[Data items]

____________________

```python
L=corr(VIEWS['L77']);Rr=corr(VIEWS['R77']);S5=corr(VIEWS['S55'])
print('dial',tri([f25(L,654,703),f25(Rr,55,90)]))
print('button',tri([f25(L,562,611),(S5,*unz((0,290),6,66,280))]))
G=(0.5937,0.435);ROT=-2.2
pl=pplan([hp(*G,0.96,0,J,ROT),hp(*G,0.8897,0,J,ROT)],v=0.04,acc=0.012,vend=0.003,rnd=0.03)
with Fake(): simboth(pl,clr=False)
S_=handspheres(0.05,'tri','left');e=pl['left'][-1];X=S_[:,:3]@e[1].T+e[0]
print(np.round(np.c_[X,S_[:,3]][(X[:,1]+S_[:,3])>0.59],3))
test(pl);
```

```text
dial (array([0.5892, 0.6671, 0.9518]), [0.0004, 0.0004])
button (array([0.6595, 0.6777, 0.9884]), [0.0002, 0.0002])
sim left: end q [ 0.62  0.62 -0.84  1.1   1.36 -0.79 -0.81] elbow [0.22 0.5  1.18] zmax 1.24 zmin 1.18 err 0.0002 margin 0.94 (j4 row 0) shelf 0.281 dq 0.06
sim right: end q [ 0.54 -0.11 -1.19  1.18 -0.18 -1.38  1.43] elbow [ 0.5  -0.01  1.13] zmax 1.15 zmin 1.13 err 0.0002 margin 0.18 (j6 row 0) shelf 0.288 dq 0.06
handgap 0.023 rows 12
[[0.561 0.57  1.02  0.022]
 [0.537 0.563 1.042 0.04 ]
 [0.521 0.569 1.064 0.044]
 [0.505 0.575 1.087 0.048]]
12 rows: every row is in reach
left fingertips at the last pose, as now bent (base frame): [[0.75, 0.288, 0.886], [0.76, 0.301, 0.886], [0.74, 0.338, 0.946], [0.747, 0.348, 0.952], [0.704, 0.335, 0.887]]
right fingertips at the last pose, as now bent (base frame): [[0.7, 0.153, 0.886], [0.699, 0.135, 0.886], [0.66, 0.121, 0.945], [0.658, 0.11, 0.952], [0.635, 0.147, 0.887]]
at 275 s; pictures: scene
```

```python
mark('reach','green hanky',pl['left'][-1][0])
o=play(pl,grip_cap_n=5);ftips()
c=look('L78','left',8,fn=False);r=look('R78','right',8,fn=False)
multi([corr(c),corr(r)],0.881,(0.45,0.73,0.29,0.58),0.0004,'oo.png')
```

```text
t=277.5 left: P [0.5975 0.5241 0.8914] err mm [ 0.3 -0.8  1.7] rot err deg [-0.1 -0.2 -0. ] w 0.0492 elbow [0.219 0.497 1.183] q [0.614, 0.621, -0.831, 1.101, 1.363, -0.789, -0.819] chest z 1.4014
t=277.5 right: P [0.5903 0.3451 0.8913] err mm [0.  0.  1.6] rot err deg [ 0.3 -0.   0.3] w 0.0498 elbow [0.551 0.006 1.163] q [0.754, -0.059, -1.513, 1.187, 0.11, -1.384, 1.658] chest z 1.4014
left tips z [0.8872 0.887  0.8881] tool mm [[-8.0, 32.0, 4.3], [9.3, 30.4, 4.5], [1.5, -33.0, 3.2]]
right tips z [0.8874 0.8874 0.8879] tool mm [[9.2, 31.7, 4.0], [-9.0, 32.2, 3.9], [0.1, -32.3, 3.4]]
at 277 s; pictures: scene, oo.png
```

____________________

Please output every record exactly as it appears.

```python
L=corr(VIEWS['L77']);Rr=corr(VIEWS['R77']);S5=corr(VIEWS['S55'])
print('dial',tri([f25(L,654,703),f25(Rr,55,90)]))
print('button',tri([f25(L,562,611),(S5,*unz((0,290),6,66,280))]))
G=(0.5937,0.435);ROT=-2.2
pl=pplan([hp(*G,0.96,0,J,ROT),hp(*G,0.8897,0,J,ROT)],v=0.04,acc=0.012,vend=0.003,rnd=0.03)
with Fake(): simboth(pl,clr=False)
S_=handspheres(0.05,'tri','left');e=pl['left'][-1];X=S_[:,:3]@e[1].T+e[0]
print(np.round(np.c_[X,S_[:,3]][(X[:,1]+S_[:,3])>0.59],3))
test(pl);
```

```text
dial (array([0.5892, 0.6671, 0.9518]), [0.0004, 0.0004])
button (array([0.6595, 0.6777, 0.9884]), [0.0002, 0.0002])
sim left: end q [ 0.62  0.62 -0.84  1.1   1.36 -0.79 -0.81] elbow [0.22 0.5  1.18] zmax 1.24 zmin 1.18 err 0.0002 margin 0.94 (j4 row 0) shelf 0.281 dq 0.06
sim right: end q [ 0.54 -0.11 -1.19  1.18 -0.18 -1.38  1.43] elbow [ 0.5  -0.01  1.13] zmax 1.15 zmin 1.13 err 0.0002 margin 0.18 (j6 row 0) shelf 0.288 dq 0.06
handgap 0.023 rows 12
[[0.561 0.57  1.02  0.022]
 [0.537 0.563 1.042 0.04 ]
 [0.521 0.569 1.064 0.044]
 [0.505 0.575 1.087 0.048]]
12 rows: every row is in reach
left fingertips at the last pose, as now bent (base frame): [[0.75, 0.288, 0.886], [0.76, 0.301, 0.886], [0.74, 0.338, 0.946], [0.747, 0.348, 0.952], [0.704, 0.335, 0.887]]
right fingertips at the last pose, as now bent (base frame): [[0.7, 0.153, 0.886], [0.699, 0.135, 0.886], [0.66, 0.121, 0.945], [0.658, 0.11, 0.952], [0.635, 0.147, 0.887]]
at 275 s; pictures: scene
```

```python
mark('reach','green hanky',pl['left'][-1][0])
o=play(pl,grip_cap_n=5);ftips()
c=look('L78','left',8,fn=False);r=look('R78','right',8,fn=False)
multi([corr(c),corr(r)],0.881,(0.45,0.73,0.29,0.58),0.0004,'oo.png')
```

```text
t=277.5 left: P [0.5975 0.5241 0.8914] err mm [ 0.3 -0.8  1.7] rot err deg [-0.1 -0.2 -0. ] w 0.0492 elbow [0.219 0.497 1.183] q [0.614, 0.621, -0.831, 1.101, 1.363, -0.789, -0.819] chest z 1.4014
t=277.5 right: P [0.5903 0.3451 0.8913] err mm [0.  0.  1.6] rot err deg [ 0.3 -0.   0.3] w 0.0498 elbow [0.551 0.006 1.163] q [0.754, -0.059, -1.513, 1.187, 0.11, -1.384, 1.658] chest z 1.4014
left tips z [0.8872 0.887  0.8881] tool mm [[-8.0, 32.0, 4.3], [9.3, 30.4, 4.5], [1.5, -33.0, 3.2]]
right tips z [0.8874 0.8874 0.8879] tool mm [[9.2, 31.7, 4.0], [-9.0, 32.2, 3.9], [0.1, -32.3, 3.4]]
at 277 s; pictures: scene, oo.png
```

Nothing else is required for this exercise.